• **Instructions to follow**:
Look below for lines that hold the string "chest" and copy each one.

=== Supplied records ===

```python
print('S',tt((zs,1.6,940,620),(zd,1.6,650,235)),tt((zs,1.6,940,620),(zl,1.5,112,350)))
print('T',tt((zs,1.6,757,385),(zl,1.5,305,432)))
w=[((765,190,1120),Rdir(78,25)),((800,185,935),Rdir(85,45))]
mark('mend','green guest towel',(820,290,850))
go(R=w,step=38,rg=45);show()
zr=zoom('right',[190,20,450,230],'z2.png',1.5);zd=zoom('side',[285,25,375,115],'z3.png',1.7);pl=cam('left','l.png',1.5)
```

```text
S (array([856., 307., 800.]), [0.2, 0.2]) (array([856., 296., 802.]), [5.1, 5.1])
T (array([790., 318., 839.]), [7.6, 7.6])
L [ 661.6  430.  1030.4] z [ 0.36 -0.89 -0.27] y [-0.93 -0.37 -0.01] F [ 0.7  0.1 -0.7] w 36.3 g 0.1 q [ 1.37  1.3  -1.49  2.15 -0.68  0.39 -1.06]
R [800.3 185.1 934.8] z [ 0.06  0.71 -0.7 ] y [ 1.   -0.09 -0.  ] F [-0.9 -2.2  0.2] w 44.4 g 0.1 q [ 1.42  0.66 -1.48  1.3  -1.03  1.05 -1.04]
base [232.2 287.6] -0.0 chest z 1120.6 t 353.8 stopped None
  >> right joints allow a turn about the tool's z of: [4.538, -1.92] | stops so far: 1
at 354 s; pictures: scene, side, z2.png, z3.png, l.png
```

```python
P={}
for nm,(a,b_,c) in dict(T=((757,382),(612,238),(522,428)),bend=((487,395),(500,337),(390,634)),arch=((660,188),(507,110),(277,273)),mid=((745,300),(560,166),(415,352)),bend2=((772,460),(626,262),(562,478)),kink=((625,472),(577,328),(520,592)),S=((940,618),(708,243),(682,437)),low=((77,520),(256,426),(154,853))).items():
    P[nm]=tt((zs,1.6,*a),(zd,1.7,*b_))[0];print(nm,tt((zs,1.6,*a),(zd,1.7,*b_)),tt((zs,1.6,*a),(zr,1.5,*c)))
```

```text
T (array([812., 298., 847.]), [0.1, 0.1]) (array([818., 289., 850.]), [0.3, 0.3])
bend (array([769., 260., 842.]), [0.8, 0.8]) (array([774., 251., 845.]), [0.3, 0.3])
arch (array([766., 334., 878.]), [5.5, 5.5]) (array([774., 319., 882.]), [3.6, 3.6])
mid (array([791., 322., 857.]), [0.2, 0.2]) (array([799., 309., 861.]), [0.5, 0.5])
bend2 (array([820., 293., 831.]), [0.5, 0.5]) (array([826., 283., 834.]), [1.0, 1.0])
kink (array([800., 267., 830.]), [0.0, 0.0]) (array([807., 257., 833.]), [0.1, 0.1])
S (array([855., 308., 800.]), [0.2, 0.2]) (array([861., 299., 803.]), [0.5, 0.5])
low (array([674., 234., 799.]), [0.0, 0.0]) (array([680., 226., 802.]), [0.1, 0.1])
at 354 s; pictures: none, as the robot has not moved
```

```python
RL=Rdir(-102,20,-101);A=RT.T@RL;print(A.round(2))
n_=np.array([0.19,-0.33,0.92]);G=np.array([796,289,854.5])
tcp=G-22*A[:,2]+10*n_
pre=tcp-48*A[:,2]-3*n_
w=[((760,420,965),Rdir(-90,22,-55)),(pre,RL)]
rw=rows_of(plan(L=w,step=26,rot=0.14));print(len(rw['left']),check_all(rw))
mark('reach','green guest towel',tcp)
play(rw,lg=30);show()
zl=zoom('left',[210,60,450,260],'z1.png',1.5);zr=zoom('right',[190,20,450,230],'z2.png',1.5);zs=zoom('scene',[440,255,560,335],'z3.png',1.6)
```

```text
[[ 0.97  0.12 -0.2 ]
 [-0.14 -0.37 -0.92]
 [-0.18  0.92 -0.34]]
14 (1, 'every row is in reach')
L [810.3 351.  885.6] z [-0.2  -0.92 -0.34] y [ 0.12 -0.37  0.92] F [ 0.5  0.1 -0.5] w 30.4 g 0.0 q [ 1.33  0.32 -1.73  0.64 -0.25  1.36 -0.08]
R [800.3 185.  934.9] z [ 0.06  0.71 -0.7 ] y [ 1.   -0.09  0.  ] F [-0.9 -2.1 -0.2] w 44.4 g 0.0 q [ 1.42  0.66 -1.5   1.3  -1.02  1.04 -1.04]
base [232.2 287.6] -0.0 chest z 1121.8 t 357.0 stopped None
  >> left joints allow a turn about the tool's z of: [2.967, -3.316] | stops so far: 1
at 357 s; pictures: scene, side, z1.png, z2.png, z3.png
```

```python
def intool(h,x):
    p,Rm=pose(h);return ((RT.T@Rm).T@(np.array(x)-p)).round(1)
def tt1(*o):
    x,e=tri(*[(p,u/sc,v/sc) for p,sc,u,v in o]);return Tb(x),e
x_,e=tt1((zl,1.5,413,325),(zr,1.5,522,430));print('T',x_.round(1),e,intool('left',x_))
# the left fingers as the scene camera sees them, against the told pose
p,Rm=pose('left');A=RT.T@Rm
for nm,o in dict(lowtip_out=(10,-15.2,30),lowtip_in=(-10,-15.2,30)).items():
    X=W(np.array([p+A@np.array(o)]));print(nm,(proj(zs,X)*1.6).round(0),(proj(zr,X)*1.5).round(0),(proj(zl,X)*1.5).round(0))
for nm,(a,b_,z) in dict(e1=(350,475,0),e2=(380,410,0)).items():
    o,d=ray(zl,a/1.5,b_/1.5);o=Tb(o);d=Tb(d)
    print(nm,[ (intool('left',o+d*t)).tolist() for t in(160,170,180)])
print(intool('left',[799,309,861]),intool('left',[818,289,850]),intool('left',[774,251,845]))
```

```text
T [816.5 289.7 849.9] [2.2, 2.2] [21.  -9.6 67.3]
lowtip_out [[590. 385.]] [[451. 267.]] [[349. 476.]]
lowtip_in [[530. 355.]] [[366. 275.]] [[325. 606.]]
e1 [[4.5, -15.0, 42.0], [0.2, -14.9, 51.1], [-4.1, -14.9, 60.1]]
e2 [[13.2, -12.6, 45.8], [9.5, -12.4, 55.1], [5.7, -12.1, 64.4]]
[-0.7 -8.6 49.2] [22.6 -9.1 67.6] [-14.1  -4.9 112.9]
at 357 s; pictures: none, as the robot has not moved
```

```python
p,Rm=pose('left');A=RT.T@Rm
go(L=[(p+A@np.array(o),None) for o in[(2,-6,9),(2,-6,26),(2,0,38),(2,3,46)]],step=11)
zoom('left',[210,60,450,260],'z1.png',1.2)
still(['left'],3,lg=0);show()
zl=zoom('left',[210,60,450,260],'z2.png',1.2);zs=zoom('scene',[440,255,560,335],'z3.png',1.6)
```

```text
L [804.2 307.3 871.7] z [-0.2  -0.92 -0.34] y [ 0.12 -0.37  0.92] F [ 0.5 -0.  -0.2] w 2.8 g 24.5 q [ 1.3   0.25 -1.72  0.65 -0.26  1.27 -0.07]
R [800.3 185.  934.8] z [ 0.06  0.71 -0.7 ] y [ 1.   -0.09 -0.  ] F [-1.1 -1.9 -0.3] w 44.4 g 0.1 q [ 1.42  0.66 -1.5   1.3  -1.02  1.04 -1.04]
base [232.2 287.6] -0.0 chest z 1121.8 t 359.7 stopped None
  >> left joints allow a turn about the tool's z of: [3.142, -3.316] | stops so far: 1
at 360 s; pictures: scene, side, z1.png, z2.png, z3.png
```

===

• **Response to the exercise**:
base [232.2 287.6] -0.0 chest z 1120.6 t 353.8 stopped None
base [232.2 287.6] -0.0 chest z 1121.8 t 357.0 stopped None
base [232.2 287.6] -0.0 chest z 1121.8 t 359.7 stopped None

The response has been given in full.